Applicarlo al lavoro di oggi: una responsabilità, non solo una tecnica
Chi guida persone — manager, HR, imprenditori — ha una responsabilità precisa in questo: creare le condizioni perché la criticità possa emergere e diventare materiale di lavoro, invece che essere negata, minimizzata o mascherata da narrazioni aziendali rassicuranti. È il cuore di quello che provo a raccontare attraverso Becomeen: la sostenibilità di un'organizzazione non si misura da quanto bene comunica il benessere, ma da quanto è disposta a rivedere, con lucidità e senza scorciatoie, il livello di consapevolezza con cui affronta i propri problemi.
Non è un lavoro che si esaurisce in un training. È un allenamento costante — proprio come lo è, nel coaching, tenere alta l'abitudine a farsi la domanda scomoda invece della risposta comoda.
FAQ — Le domande più frequenti
Cosa intendeva Einstein con "i problemi non si risolvono con lo stesso livello di consapevolezza che li ha creati"? Il senso è che affrontare un problema riapplicando lo stesso schema di pensiero che lo ha generato non porta a una vera soluzione, ma solo a una sua variante. Serve un salto di consapevolezza, non solo un nuovo tentativo con gli stessi strumenti mentali.

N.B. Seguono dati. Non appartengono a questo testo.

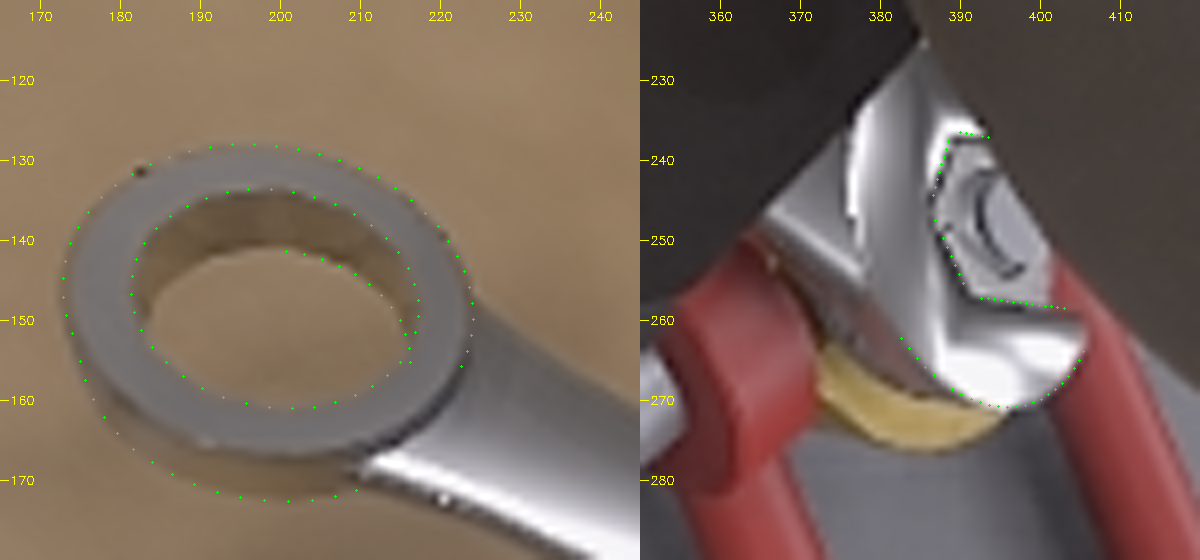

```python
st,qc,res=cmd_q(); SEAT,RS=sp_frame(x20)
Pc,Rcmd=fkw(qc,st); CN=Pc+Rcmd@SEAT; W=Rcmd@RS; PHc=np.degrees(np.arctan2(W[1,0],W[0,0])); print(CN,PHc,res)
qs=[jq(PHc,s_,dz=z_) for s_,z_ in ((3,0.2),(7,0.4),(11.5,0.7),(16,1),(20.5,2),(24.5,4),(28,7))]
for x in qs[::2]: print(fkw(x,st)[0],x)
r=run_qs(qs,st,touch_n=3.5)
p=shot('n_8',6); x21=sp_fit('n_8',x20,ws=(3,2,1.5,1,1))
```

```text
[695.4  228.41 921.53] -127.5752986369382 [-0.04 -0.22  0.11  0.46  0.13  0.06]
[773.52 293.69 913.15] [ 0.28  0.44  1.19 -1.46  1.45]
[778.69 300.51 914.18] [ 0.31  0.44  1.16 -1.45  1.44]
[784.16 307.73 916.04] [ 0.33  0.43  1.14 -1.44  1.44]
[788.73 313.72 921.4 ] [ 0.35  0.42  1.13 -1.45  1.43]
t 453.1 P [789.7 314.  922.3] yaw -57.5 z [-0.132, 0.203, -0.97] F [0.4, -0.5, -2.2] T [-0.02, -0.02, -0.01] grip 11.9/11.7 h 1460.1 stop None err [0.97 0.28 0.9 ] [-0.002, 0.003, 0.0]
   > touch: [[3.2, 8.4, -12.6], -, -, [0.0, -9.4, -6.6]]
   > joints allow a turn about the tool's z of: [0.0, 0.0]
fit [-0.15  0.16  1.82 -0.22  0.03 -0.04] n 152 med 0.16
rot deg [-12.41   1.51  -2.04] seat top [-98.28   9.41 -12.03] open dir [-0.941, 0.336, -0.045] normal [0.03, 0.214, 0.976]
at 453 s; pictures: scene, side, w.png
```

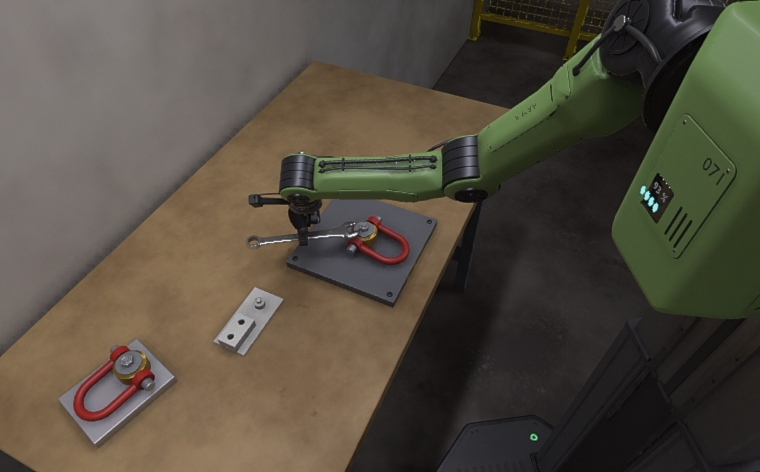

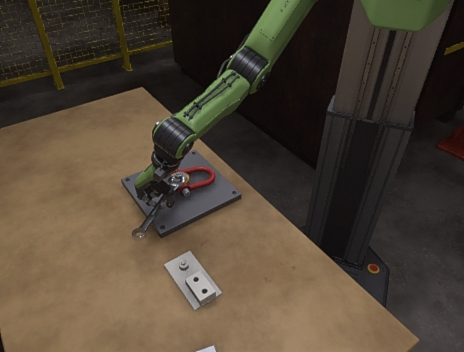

Cos'è il pensiero laterale applicato al lavoro? È la capacità di affrontare un problema da un punto di vista che il problema stesso non prevede: cambiare la domanda prima della risposta, uscire dalla propria funzione, accogliere il dubbio prima della certezza.
Perché la criticità va vista come parte del percorso e non come un fallimento? Perché trattarla come un'anomalia da nascondere insegna alle persone a nasconderla, mentre trattarla come informazione utile permette a un team o a un'organizzazione di intercettarla prima che diventi una crisi conclamata.
Che ruolo ha il coaching in questo processo? Il coaching, come descritto da Carol Wilson in Performance Coaching, lavora esattamente su questo: attraverso domande di consapevolezza aiuta la persona (o il team) a vedere ciò che prima non vedeva, portandola a un livello di pensiero diverso da quello che ha generato il problema.